Headquarters of the U.S. Department of Defense

The Pentagon is the headquarters of the United States Department of Defense, in Arlington County, Virginia, across the Potomac River from Washington, D.C. The building was constructed on an accelerated schedule during World War II. As a symbol of the U.S. military, the phrase The Pentagon is often used as a metonym for the Department of Defense and its leadership. Its official designation is Federal Office Building No 1.

The building was designed by American architect George Bergstrom and built by contractor John McShain. Ground was broken on September 11, 1941, and the building was dedicated on January 15, 1943. General Brehon Somervell provided the major impetus to gain Congressional approval for the project. Colonel Leslie Groves was responsible for overseeing the project for the U.S. Army Corps of Engineers, which supervised it.

The Pentagon is the world's second-largest office building, with about 6.5 e6ft2 of floor space, 3.7 e6ft2 of which are used as offices. It has five sides, five floors above ground, two basement levels, and five ring corridors per floor with a total of 17.5 mi of corridors, with a central 5 acre pentagonal plaza. About 23,000 military and civilian employees work in the Pentagon, along with about 3,000 non-defense support personnel.

In 2001, the Pentagon was damaged during the September 11 attacks. Five al-Qaeda hijackers flew American Airlines Flight 77 into the western side of the building, killing themselves and 184 other people, including 59 on the airplane and 125 in the Pentagon. It was the first significant foreign attack on federal facilities in the capital area since the Burning of Washington during the War of 1812. Following the attacks, the western side of the building was repaired, with a small indoor memorial and chapel added at the point of impact. In 2008, an outdoor memorial dedicated to the Pentagon victims of the September 11 attacks was opened directly southwest of the building.

==Layout and facilities==

The Pentagon building spans 28.7 acre, and includes an additional 5.1 acre as a central courtyard.

Starting with the north side and moving clockwise, its five façade entrances are the Mall Terrace, the River Terrace, the Concourse (or Metro Station), the South Parking, and the Pentagon Army Heliport. On the north side of the building, the Mall Entrance, which also features a portico, leads out to a 600 ft terrace that is used for ceremonies. The River Entrance, which features a portico projecting out 20 ft, is on the northeast side, overlooking the lagoon and facing Washington. A stepped terrace on the River Entrance leads down to the lagoon; and a landing dock was used until the late 1960s to ferry personnel between Bolling Air Force Base and the Pentagon. The main entrance for visitors is on the southeast side, as are the Pentagon Metro station and the bus station.

There is also a concourse on the southeast side of the second floor of the building, which contains a mini-shopping mall. The south parking lot adjoins the southwest façade, and the west side of the Pentagon faces Washington Boulevard.
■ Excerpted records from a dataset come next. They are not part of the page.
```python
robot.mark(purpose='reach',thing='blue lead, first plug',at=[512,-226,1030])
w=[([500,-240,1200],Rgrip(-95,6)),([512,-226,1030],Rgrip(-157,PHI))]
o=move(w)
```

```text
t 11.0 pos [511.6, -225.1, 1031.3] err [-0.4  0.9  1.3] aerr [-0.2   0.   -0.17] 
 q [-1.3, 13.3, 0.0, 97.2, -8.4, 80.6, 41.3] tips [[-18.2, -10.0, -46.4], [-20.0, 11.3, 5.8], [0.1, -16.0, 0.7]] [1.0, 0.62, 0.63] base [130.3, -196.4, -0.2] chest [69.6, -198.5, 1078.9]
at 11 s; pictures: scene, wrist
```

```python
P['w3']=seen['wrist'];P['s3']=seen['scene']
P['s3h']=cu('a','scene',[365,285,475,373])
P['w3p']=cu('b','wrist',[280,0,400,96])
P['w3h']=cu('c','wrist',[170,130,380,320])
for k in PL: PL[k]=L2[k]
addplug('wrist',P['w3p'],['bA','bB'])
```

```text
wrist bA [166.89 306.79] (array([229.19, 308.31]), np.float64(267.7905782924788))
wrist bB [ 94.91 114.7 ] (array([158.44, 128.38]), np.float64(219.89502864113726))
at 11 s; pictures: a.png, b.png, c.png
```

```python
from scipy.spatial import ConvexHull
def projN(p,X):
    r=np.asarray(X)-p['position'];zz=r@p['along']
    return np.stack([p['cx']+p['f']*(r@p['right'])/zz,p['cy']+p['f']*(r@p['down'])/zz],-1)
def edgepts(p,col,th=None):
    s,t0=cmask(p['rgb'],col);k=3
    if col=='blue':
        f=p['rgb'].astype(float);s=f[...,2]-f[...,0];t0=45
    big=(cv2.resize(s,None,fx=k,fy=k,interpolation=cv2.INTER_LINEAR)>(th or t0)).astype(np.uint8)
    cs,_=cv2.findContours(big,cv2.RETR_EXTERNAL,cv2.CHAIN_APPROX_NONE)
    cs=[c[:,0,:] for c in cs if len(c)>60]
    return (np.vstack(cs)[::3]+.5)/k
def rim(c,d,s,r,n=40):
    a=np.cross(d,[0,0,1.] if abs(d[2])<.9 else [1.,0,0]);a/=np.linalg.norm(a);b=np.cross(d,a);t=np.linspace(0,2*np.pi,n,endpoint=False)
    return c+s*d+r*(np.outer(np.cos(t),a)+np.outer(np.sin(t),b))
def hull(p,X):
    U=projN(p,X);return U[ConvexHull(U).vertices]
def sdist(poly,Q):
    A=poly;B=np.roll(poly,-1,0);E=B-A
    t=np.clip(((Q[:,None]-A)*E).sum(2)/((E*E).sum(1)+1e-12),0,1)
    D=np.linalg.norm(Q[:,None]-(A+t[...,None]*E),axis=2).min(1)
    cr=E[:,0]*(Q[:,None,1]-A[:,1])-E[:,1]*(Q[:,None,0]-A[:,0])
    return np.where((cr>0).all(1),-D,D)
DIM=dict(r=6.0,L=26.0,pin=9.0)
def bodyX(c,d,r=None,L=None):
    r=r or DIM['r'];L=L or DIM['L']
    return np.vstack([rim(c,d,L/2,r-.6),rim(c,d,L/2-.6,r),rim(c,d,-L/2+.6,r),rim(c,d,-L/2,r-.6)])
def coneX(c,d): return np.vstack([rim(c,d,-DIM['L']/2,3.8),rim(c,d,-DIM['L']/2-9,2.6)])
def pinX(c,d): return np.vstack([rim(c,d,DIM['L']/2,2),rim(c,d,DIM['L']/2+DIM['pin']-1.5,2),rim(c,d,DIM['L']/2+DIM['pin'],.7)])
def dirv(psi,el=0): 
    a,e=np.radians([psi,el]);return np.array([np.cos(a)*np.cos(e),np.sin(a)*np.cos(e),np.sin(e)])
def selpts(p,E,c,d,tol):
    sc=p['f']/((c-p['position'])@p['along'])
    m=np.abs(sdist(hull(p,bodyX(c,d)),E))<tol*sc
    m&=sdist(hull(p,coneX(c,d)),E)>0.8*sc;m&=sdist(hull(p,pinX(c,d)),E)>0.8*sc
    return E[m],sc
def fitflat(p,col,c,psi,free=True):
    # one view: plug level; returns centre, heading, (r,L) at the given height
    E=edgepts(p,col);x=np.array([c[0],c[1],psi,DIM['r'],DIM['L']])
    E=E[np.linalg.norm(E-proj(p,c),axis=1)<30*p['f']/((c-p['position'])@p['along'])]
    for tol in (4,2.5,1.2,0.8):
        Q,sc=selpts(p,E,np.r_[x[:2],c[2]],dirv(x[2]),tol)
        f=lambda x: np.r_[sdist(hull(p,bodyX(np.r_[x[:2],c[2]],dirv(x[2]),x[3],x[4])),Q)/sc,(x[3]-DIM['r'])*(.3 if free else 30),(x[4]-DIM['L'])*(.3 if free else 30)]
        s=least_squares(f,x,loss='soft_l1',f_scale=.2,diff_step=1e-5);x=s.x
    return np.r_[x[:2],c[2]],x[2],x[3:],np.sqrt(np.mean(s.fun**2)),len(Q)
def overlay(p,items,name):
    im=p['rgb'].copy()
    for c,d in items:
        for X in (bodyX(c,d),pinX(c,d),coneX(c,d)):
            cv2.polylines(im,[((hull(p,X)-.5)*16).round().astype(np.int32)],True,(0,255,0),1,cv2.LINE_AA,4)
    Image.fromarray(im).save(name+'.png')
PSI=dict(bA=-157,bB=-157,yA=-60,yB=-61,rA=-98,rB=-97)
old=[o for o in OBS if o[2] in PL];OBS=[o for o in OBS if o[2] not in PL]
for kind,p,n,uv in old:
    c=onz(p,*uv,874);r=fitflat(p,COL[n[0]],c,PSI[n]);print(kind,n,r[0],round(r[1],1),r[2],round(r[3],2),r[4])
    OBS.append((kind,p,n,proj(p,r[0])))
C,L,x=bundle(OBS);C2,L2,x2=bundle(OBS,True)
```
The concentric rings are designated from the center out as "A" through "E" with additional "F" and "G" rings in the basement. "E" Ring offices are the only ones with outside views and are generally occupied by senior officials. Office numbers go clockwise around each of the rings, and have two parts: a nearest-corridor number (1 to 10), followed by a bay number (00 to 99), so office numbers range from 100 to 1099. These corridors radiate out from the central courtyard, with corridor 1 beginning with the Concourse's south end. Each numbered radial corridor intersects with the corresponding numbered group of offices. Corridor 5, for instance, divides the 500 series office block. There are a number of historical displays in the building, particularly in the "A" and "E" rings.

Subterranean floors in the Pentagon are lettered "B" for Basement and "M" for Mezzanine. The concourse is on the second floor at the Metro entrance. Above-ground floors are numbered 1 to 5. Room numbers are given as the floor, concentric ring, and office number (which is in turn the nearest corridor number followed by the bay number). Thus, office 2B315 is on the second floor, B ring, and nearest to corridor 3 (between corridors 2 and 3). One way to get to this office would be to go to the second floor, get to the A (innermost) ring, go to and take corridor 3, and then turn left on ring B to get to bay 15.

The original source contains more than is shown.